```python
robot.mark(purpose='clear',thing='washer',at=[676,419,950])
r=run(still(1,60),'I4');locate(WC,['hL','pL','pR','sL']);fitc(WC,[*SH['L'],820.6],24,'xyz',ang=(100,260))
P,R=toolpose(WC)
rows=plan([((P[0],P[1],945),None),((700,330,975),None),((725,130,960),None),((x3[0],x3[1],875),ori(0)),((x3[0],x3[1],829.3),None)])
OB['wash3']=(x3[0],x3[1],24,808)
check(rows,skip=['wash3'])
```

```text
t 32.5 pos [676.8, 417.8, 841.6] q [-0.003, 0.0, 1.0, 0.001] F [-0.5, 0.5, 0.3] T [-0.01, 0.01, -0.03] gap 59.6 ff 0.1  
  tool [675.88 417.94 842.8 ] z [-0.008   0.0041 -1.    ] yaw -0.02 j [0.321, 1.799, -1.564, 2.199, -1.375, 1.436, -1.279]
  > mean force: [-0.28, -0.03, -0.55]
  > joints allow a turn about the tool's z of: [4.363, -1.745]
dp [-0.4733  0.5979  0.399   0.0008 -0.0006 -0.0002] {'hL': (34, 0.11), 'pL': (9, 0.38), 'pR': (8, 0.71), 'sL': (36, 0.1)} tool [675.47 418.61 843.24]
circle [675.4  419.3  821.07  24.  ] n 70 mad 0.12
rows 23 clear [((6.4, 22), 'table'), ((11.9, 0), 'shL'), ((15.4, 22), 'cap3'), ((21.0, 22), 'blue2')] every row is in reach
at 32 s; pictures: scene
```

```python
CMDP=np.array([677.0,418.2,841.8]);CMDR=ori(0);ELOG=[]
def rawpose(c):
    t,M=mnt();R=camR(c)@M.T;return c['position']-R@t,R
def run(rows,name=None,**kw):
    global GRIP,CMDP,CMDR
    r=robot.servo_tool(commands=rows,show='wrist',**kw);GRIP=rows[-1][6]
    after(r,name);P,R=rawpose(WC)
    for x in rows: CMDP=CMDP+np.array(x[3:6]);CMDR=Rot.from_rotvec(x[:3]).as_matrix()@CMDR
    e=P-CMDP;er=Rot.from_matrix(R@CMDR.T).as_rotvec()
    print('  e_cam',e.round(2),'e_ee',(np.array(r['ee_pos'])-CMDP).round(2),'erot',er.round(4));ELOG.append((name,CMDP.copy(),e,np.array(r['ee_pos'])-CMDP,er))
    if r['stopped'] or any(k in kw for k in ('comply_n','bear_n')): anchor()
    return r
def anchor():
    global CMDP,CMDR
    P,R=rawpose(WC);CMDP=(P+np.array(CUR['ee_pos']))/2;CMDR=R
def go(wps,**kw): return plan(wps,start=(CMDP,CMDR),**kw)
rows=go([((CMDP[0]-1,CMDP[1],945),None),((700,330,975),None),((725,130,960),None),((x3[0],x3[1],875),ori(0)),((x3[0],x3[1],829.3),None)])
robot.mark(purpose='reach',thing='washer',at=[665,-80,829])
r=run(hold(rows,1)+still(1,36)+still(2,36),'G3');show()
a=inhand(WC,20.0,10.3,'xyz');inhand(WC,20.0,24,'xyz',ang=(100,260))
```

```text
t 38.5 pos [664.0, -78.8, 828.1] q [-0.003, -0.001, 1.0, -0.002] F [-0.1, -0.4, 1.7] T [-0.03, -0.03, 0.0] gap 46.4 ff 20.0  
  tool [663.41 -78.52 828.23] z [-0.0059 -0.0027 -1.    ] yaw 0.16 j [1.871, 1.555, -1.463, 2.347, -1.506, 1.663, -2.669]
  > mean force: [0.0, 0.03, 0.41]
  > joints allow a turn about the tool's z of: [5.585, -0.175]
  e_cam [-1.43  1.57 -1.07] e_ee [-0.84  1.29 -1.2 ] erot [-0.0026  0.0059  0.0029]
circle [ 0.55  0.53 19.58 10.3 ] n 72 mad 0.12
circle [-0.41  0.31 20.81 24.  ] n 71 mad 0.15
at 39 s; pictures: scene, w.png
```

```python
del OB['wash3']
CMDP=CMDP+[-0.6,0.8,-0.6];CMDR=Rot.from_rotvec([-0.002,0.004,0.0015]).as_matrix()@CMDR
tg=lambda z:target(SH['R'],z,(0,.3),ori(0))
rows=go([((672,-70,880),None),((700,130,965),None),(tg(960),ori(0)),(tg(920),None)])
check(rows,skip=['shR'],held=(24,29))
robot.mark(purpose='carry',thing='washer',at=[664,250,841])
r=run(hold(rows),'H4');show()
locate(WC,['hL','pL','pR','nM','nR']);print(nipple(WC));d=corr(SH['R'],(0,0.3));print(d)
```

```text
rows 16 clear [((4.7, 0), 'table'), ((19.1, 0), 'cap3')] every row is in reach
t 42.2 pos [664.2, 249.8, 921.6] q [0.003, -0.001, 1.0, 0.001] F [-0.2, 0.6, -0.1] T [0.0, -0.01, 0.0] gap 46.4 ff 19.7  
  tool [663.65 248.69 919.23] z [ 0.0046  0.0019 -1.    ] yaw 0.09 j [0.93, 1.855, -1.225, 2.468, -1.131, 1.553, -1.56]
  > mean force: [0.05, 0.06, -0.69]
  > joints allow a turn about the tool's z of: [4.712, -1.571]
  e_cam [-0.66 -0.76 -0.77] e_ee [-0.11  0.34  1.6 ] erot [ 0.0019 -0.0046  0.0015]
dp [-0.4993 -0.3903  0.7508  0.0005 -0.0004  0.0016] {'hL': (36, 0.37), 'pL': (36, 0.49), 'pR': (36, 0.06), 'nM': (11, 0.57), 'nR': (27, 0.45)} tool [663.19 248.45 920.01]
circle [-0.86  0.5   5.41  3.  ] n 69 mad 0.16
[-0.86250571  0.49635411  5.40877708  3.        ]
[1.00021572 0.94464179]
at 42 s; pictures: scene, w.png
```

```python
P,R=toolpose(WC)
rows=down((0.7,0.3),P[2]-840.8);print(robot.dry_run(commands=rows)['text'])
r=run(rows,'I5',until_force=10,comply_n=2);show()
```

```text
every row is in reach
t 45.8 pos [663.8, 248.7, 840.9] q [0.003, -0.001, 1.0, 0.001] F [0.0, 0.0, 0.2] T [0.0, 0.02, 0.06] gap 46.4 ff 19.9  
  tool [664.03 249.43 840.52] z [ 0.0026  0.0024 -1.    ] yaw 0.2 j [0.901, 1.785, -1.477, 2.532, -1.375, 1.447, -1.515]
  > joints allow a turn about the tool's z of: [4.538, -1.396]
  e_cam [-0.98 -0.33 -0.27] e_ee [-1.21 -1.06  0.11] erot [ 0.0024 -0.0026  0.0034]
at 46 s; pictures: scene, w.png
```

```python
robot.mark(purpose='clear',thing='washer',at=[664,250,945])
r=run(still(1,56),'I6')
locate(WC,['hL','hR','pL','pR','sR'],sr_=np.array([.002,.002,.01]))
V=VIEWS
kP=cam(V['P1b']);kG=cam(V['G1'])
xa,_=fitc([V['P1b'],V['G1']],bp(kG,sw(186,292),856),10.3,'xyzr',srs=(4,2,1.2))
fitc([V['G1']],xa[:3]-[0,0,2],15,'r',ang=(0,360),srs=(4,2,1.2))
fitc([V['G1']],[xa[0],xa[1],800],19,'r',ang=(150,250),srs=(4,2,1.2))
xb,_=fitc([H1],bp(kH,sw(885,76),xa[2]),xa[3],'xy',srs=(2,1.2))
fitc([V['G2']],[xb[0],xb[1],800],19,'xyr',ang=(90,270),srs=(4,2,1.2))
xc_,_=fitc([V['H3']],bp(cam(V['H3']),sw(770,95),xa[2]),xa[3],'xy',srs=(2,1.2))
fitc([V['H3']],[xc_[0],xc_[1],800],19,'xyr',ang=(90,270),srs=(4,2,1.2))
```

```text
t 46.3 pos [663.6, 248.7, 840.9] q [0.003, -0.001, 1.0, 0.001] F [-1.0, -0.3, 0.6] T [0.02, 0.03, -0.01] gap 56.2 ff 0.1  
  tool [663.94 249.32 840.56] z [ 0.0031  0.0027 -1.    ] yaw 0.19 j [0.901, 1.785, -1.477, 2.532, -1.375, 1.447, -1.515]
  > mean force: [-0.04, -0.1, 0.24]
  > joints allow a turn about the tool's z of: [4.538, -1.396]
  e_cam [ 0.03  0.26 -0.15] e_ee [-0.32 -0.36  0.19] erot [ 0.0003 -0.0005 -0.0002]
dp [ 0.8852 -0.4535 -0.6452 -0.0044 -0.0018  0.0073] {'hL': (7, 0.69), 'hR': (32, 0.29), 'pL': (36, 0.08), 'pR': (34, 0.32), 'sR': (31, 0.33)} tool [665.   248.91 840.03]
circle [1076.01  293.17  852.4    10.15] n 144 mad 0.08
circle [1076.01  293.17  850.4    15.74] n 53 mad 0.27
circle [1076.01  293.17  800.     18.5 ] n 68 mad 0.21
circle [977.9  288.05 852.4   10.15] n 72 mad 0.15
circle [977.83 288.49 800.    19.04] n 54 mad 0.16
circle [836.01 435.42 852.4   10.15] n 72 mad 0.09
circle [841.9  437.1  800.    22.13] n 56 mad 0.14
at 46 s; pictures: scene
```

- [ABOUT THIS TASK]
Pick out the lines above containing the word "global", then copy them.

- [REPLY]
    global GRIP,CMDP,CMDR
    global CMDP,CMDR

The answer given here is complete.